60’lı yılllarda siyasallaşmış Kürtler ise Vietnam, Küba, Mozambik, Cezayir gibi 3. Dünyayı temsil eden ülkelerdeki anti sömürgeci ve ulusal kurtuluş devrimlerini ilham alarak, TİP bünyesinde etnik aidiyetlerini dile getirmek adına, siyasal faaliyetlerde bulunmaya başlamışlardır. Aynı zamanda NATO’ya üye olan 1. Dünya ülkelerine alternatif olarak, 2. Dünya ülkelerine sahip çıkan Rusya’nın marksist/komünist etkisinde de kalmışlardır.
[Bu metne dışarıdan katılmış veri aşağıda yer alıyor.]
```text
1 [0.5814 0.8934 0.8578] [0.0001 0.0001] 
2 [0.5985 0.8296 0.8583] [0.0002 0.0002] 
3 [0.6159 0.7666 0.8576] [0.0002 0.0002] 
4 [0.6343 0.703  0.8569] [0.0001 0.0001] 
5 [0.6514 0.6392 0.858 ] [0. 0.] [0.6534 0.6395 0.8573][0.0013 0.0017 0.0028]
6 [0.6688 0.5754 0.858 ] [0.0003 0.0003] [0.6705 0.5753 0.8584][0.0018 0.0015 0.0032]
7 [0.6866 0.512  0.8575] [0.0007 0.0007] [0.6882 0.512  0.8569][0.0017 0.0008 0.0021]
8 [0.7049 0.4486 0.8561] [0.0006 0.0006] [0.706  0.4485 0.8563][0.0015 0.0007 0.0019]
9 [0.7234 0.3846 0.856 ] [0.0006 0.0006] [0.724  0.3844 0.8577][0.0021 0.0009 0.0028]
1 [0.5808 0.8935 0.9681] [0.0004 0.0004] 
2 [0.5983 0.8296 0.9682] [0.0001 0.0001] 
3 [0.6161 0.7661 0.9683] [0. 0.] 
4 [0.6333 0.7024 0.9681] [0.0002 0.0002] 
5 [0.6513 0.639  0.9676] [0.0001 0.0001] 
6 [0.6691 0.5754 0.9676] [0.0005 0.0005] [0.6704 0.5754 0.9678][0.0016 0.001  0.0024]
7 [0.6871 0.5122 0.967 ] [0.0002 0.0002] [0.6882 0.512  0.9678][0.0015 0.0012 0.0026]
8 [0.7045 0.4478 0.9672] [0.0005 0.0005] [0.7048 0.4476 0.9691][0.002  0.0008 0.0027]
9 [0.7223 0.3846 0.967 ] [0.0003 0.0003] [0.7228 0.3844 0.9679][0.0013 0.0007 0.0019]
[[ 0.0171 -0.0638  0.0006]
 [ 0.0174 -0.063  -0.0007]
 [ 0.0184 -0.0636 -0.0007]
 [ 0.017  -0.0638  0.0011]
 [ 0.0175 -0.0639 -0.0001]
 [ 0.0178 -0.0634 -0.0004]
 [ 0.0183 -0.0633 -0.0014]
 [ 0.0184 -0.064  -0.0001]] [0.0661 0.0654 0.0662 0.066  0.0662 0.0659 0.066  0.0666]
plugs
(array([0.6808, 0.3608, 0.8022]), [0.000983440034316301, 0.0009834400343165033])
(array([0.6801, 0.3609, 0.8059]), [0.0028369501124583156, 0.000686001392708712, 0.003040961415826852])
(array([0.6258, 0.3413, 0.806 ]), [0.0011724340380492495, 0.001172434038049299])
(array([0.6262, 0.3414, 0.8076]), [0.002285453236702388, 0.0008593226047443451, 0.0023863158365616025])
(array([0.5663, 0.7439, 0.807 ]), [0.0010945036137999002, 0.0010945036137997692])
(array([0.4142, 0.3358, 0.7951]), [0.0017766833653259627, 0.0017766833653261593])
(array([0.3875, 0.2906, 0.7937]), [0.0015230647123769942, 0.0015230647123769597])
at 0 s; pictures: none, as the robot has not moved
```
2. Dönem 12 Eylül’dür. 12 Eylül faşist askeri darbesi, aynı zamanda Kürt siyasal hareketin altyapısını oluşturmuştur. Dünyanın en ağır işkencelerinin uygulandığı Diyarbakır zindanından çıkan gençler, Kürtlerin dağ kadrosunu oluşturmuşlardır. Dolayısıyla sol mantalite ile hareket eden PKK’nin militanı olmuşlardır.

3. Dönem, Kürtlerin çoğunlukta yaşadığı illerde 18 bin faili meçhul cinayetin yaşandığı, 4 ile 5 bin aralarında Kürtlerin köy ve meskenlerinin yıkılıp yakılmaya başlandığı 90’lı yıllardan sonra, Kürtlerde siyasal ve etnik aidiyet bilinci daha da yükselmiştir. Bu dönemde de Kürtler, kendilerini legal sahada HEP ve DEP partileri, illegal sahada ise PKK’nin kucağında bulmuşlardır.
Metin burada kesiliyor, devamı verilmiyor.